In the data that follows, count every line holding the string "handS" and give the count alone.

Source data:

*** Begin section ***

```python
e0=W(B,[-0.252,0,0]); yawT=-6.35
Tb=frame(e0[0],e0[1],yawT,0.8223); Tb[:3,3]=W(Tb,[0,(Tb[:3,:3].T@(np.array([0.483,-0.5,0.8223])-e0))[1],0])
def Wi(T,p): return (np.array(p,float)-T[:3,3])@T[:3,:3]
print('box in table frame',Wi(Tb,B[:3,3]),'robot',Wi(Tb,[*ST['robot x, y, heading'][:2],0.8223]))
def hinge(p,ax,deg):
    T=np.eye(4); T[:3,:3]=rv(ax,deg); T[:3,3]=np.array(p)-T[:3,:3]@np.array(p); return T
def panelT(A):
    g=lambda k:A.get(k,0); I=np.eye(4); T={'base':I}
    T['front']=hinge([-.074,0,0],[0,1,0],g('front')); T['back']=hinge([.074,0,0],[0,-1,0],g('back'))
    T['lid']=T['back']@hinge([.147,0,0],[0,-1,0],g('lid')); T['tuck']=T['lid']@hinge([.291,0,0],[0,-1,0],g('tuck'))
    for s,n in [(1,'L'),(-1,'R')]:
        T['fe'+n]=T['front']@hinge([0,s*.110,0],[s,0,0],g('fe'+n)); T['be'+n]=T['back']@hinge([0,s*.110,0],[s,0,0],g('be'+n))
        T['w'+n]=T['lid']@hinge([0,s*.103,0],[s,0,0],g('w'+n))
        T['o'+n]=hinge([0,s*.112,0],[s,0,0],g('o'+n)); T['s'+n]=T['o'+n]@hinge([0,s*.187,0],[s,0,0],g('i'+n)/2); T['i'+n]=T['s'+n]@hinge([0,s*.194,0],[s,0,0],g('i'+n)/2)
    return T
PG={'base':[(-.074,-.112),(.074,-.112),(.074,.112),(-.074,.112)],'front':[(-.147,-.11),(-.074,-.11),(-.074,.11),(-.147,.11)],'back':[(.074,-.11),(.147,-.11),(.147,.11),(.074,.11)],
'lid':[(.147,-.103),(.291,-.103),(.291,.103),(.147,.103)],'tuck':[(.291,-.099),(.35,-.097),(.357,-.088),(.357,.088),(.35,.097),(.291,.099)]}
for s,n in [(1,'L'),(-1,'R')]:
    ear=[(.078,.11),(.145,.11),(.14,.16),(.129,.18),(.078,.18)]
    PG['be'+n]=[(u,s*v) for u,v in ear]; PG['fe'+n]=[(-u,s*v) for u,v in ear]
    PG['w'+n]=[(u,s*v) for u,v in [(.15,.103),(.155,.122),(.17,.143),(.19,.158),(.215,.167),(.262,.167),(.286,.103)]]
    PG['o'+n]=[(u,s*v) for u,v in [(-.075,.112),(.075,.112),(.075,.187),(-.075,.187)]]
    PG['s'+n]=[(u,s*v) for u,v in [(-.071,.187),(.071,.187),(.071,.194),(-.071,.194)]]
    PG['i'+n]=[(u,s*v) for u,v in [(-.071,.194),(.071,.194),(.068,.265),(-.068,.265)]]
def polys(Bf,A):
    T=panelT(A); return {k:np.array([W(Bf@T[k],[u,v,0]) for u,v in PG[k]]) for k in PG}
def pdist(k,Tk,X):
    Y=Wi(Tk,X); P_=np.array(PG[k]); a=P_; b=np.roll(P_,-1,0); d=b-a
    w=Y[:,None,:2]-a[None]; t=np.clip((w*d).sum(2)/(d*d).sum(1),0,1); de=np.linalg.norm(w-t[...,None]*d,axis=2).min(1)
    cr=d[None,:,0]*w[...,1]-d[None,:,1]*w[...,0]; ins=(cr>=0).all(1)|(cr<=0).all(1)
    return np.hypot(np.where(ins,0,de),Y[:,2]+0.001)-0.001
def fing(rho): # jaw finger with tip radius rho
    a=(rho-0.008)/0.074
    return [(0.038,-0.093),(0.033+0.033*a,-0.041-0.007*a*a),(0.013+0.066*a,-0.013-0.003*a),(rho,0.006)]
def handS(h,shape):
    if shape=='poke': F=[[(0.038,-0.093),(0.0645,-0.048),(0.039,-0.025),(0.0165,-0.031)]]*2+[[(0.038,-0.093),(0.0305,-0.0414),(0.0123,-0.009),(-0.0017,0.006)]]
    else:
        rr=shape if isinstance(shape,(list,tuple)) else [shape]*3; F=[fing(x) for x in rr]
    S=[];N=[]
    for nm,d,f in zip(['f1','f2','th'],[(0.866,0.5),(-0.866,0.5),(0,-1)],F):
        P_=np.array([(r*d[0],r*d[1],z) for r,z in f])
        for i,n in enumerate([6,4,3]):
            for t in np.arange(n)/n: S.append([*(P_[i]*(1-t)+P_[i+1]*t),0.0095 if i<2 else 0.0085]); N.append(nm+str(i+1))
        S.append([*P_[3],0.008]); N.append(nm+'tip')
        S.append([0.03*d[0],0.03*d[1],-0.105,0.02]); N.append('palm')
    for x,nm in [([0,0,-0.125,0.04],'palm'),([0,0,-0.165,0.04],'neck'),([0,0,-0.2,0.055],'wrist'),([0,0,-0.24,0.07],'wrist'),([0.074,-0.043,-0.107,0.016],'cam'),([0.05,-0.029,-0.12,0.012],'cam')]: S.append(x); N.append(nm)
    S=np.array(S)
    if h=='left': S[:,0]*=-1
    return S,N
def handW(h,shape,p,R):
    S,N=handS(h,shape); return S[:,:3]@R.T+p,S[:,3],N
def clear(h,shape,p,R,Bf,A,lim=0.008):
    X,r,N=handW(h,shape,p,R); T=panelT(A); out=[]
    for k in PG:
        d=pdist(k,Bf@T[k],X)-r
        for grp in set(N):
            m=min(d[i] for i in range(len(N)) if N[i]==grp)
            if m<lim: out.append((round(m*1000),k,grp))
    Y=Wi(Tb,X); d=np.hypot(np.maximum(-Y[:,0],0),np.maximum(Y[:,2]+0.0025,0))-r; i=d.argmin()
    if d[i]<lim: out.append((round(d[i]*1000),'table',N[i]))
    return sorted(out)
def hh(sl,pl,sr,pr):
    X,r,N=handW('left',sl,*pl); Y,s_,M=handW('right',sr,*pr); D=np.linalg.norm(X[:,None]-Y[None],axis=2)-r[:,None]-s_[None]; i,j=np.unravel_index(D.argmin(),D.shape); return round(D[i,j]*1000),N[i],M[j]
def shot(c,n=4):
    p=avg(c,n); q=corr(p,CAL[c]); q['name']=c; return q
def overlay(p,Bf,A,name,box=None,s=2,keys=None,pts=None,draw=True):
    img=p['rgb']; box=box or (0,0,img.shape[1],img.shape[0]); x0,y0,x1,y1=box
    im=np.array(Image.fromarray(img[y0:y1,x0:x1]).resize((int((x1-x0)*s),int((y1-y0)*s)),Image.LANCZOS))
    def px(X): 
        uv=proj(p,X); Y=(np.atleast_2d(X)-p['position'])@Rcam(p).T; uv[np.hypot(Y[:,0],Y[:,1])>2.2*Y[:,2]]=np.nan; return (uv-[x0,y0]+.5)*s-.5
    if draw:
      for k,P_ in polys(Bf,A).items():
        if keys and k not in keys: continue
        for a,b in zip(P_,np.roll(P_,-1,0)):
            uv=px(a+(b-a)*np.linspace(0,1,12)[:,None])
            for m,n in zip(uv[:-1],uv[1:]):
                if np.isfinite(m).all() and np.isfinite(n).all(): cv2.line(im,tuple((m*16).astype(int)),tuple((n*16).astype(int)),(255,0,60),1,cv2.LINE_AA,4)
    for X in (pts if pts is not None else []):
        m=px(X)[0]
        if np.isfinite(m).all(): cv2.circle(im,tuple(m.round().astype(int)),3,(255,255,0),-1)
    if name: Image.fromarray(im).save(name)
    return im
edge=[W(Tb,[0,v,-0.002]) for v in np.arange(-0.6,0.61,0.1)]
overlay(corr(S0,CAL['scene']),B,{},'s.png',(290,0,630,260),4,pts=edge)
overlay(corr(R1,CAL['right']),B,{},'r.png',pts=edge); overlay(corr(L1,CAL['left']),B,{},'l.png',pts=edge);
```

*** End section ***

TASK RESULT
2